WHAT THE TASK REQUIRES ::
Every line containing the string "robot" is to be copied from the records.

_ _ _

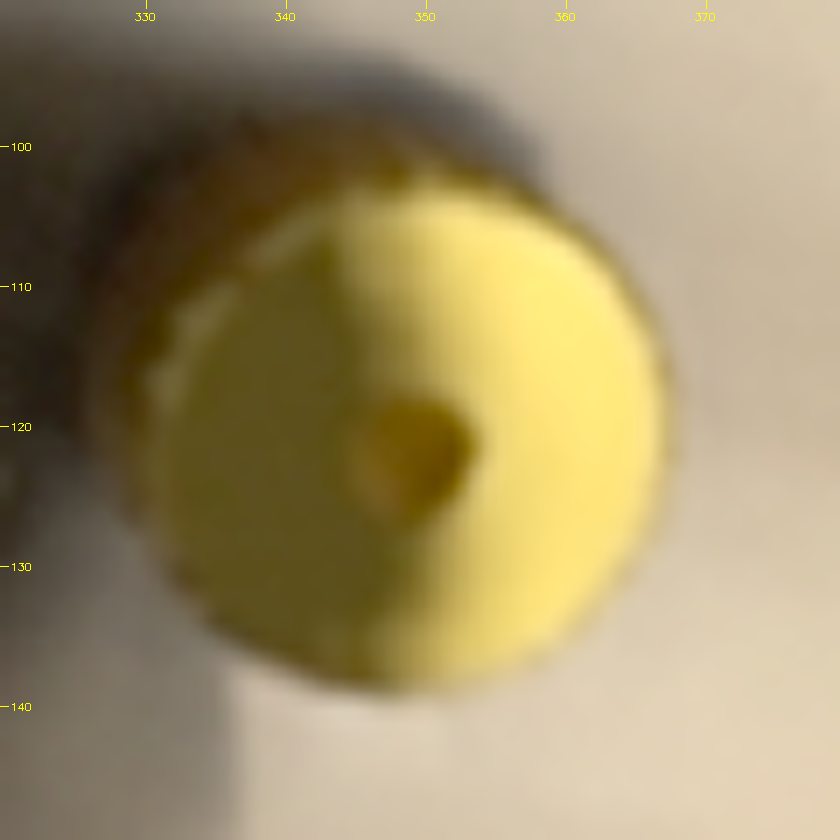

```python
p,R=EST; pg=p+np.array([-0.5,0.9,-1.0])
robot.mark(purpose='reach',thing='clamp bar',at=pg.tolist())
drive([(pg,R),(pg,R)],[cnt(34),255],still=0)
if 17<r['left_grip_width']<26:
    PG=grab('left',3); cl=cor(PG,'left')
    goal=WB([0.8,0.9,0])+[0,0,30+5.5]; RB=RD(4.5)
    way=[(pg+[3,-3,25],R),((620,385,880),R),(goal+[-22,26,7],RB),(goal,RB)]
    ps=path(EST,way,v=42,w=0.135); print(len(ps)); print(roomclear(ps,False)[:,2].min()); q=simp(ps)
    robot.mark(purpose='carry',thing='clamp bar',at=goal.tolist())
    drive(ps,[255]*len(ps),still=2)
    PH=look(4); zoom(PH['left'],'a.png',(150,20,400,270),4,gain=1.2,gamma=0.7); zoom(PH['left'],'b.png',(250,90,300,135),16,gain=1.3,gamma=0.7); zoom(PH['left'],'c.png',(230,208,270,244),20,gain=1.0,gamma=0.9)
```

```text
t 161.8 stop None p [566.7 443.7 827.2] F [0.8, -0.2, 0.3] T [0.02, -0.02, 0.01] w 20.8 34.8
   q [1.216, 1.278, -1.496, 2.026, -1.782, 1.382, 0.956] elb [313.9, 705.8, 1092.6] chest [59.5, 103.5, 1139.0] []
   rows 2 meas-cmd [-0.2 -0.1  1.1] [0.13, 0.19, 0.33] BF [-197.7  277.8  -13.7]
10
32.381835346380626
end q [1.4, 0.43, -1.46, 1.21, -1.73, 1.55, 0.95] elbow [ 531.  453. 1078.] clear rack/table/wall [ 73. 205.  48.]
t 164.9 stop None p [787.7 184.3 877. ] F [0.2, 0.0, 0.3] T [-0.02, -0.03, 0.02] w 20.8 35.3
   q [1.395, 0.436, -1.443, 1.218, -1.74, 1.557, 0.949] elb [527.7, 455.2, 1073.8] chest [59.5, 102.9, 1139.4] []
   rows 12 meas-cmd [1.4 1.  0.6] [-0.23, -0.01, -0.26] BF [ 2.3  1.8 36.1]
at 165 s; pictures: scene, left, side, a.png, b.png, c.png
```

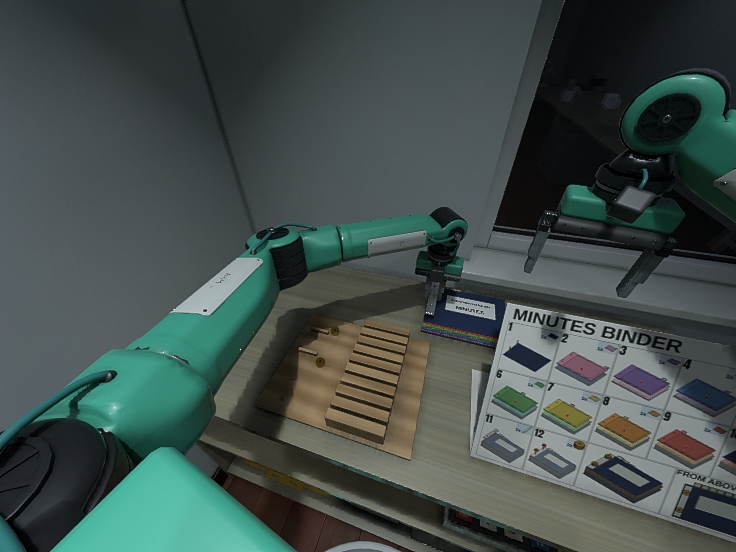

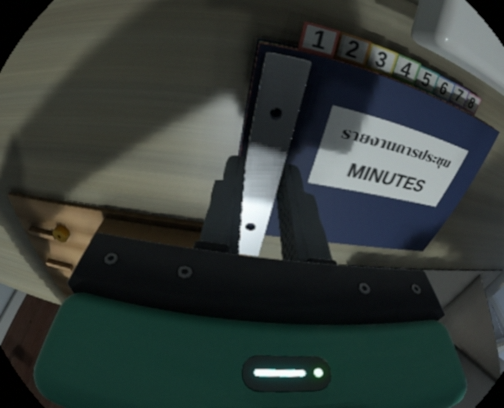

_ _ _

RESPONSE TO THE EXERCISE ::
robot.mark(purpose='reach',thing='clamp bar',at=pg.tolist())
    robot.mark(purpose='carry',thing='clamp bar',at=goal.tolist())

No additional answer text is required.